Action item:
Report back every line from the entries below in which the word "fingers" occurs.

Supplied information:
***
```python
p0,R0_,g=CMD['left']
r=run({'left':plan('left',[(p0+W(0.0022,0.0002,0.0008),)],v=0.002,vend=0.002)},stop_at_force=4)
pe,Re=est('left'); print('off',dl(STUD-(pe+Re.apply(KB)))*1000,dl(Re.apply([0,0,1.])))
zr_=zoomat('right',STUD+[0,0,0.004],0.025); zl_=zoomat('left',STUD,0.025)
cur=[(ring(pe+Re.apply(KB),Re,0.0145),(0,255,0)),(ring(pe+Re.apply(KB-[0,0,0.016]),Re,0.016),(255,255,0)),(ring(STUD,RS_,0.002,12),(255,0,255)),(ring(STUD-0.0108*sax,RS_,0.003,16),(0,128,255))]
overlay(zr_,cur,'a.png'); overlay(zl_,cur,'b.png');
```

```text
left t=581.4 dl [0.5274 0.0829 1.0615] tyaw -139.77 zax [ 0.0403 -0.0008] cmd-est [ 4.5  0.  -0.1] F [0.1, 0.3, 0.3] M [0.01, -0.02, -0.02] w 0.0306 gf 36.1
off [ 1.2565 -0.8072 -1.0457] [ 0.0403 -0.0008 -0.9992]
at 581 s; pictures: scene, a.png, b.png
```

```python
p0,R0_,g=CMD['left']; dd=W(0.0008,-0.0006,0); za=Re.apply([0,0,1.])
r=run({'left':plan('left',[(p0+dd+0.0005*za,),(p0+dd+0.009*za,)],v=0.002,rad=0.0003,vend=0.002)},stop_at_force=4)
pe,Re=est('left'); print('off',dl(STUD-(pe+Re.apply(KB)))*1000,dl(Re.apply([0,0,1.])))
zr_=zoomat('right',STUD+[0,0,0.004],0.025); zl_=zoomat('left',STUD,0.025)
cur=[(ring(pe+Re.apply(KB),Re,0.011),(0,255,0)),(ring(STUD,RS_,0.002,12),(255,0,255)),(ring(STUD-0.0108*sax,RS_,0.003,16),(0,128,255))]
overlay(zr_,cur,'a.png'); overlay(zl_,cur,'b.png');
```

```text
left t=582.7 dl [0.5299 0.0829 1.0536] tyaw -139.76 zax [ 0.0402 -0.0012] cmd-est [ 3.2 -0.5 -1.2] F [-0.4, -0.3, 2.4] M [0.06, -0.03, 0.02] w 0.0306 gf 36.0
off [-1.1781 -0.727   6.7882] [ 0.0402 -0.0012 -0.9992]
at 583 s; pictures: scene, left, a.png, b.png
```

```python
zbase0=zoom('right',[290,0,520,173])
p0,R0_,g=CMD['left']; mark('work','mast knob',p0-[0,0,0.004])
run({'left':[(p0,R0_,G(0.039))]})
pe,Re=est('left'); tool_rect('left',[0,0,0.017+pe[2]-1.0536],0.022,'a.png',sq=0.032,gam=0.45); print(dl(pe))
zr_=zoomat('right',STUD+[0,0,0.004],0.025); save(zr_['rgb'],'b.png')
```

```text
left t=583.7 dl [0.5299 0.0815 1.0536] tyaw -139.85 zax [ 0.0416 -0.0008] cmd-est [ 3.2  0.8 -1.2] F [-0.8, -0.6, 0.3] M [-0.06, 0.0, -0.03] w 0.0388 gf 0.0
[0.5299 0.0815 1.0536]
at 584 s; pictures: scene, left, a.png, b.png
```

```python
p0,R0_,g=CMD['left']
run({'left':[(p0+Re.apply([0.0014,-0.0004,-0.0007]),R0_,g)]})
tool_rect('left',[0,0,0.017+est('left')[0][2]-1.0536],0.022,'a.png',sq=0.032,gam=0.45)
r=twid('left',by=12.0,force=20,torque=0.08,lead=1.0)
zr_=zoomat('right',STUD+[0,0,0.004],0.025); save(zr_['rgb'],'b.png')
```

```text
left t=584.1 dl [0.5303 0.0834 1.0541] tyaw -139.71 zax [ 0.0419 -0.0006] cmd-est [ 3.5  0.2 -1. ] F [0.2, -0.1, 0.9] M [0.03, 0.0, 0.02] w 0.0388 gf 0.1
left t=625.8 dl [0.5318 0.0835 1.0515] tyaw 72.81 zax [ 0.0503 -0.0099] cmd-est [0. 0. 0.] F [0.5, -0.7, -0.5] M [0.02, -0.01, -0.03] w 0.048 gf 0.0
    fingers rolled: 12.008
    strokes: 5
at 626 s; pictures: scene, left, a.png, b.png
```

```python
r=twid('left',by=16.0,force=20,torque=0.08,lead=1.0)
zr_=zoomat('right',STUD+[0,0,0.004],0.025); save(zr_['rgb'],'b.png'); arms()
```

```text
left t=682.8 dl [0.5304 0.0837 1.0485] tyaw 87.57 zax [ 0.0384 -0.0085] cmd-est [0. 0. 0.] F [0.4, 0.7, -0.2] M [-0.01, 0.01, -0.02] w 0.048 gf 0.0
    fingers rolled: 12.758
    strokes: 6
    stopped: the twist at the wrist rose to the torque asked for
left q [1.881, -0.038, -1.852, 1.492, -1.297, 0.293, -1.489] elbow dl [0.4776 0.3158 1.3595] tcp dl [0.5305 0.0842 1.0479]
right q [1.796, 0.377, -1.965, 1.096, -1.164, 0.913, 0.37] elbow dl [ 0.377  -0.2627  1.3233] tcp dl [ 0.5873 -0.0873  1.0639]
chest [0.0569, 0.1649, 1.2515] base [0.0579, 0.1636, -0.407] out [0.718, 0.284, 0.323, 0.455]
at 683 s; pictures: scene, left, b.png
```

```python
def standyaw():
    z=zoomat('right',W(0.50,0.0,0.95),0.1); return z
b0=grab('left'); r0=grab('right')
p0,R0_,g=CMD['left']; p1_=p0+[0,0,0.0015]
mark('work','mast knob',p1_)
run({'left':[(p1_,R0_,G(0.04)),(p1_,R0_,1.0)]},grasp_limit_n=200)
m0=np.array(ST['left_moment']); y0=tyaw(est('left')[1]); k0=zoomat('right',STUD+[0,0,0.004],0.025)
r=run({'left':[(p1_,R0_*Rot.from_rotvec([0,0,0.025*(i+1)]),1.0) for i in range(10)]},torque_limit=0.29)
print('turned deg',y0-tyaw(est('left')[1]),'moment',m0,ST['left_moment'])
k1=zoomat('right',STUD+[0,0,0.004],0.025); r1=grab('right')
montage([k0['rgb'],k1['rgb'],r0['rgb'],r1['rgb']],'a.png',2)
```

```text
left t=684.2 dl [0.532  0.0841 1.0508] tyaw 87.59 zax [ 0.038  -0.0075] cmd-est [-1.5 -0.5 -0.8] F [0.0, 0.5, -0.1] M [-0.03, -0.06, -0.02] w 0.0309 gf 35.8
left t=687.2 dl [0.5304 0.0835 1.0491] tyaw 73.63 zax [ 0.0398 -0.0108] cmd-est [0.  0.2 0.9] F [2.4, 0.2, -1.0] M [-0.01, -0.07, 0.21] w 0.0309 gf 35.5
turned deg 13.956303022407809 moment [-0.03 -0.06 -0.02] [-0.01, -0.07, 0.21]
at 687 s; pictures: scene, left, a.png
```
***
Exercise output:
    fingers rolled: 12.008
    fingers rolled: 12.758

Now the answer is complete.